The case for supporting new green jobs, the inward investment, increased fuel security, greater energy bill savings – year on year, has been lost in favour of one-off bill reduction as the Government lines itself up for short term vote grabbing.
Is our government system so blinkered and lost to the bigger picture? Are our politicians so naïve?
Repeatedly the enormous opportunity to creating green jobs in energy efficiency and reducing energy use has been put to them. In principle using less energy means less of our hard earned income disappears overseas and into a Russian bank account. Instead it goes to creating employment and green businesses in the UK.
The idea that a £1 /week bill handback is a big deal is solely a media spin. This arbitrary £50 is out of an average bill of £1364/year. Surely the more logical way forward would be tackle the larger costs in this bill related to the number of kWhs people have to pay for? This could be so much more than £50/year saving. And the saving could be expanded year on year as energy efficiency mass rollout becomes cheaper.
The amount of cash the UK will well need to future proof our antiquated energy infrastructure is eye watering £330 billion. Has the Government got that cash? No, it is dependent on investment by the energy industry. Yet these short term headlines are the very things that are frightening off those same investors. They have cash to invest now, are largely foreign owned and will use it in other countries where they can predict government policy and investment returns. And will that cash be around later? No, we will have lost early-to-market advantage and every other country will be after that same investment.

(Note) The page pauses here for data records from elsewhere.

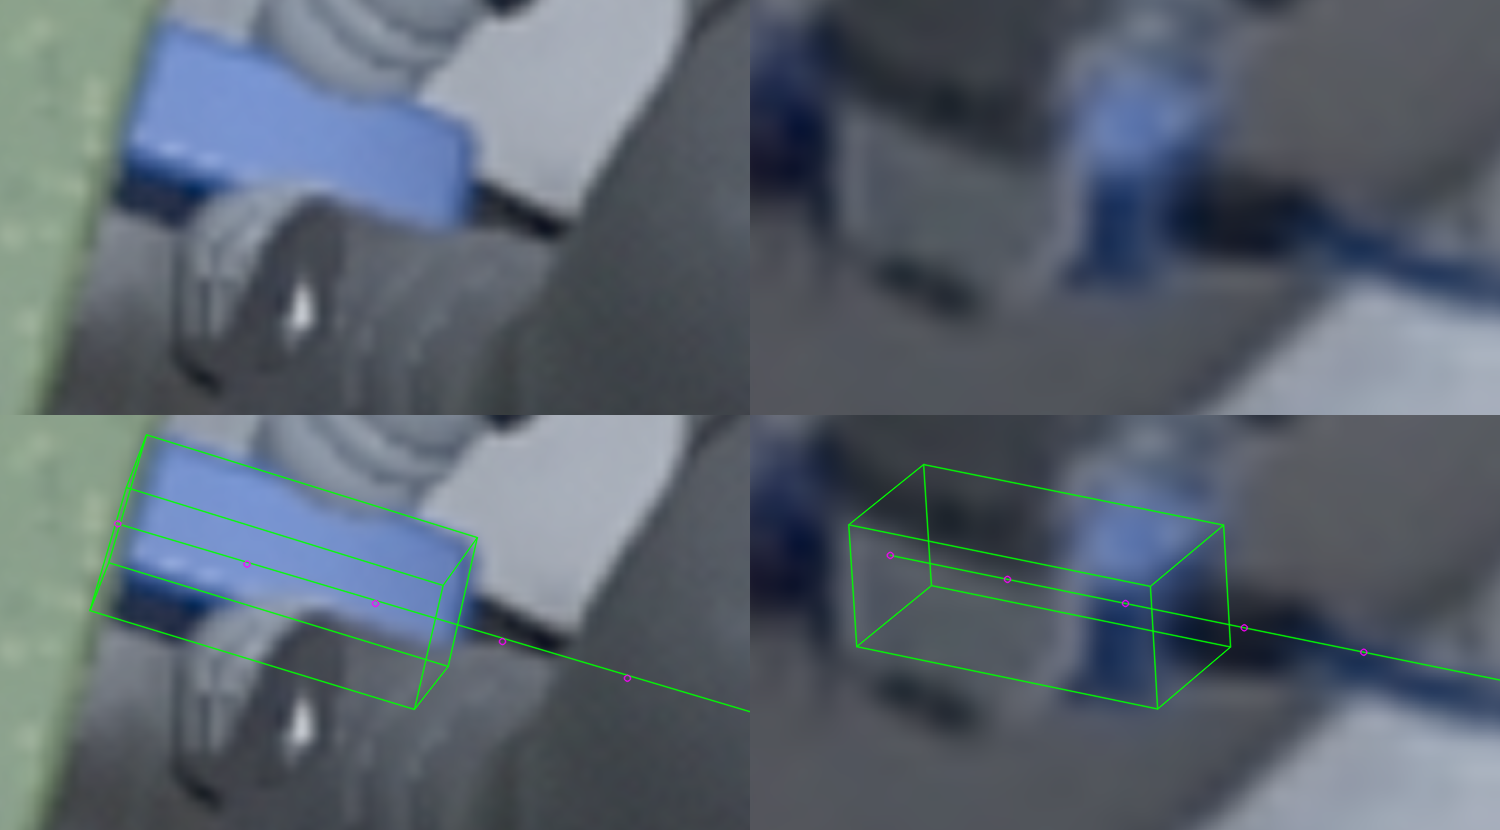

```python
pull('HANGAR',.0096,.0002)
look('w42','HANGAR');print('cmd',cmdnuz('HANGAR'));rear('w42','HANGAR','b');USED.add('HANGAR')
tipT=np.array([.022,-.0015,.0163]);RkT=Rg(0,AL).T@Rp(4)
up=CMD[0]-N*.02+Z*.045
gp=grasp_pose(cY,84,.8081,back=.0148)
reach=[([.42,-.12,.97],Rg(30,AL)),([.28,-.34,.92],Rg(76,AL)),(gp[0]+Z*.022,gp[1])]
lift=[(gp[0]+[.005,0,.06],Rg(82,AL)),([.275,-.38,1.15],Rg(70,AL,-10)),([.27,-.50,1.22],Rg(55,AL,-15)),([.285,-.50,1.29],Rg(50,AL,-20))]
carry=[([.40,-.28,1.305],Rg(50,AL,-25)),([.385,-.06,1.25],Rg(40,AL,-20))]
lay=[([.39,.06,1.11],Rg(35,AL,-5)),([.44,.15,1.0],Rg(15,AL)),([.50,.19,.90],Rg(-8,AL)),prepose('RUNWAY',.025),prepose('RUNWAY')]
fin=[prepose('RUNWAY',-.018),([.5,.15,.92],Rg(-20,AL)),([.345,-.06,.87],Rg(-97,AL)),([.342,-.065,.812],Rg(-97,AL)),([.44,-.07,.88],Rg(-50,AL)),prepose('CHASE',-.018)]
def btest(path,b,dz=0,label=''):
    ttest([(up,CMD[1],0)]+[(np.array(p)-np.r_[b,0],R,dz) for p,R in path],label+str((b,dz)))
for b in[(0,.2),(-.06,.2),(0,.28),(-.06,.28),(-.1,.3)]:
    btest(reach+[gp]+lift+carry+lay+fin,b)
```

Whether we like it or not future energy costs will continue to rise faster than inflation. There are 5 billion people in Developing Countries who want our standards of living but are currently using less than a fifth of the energy we currently use. And as China is showing, their growth in buying power outstrips ours. World costs for energy will continue to climb on the back of supply and demand. Our politicians are simply play King Canute all over again.
But my question is why all this is not the compelling case for green investment it appears to be? Why is it all this logic and much more is just ignored by our politicians? I suggest this is because we as an industry and we as a significant component of wider society are not putting together a coherent and joined up proposal.
I suggest this is all our fault. As an industry we are not good at presenting integrated arguments. We are fragmented and easily divided by single issue counter arguments. Our big corporates put only their narrow view silver bullets and accept politicians’ willingness to listen to big corporates in isolation. Our SMEs despair at making any meaningful contribution. We miss the point of joining up with the social and national finances aspects. We duck the issue of how this all weaves together for the common good. We talk in jargon and not plain English. We are not good at engaging and becoming part of the mass media. We are so selective in what we present such that real outcomes are never what we suggested. We as an industry have gained a reputation for failing on delivery (eg: Green Deal, reduced actual energy use, predicted vs actual energy use, greater new house numbers, homes that are affordable, etc…). Boy do we still have some lessons to learn.
Is it surprising the politicians do not listen to us?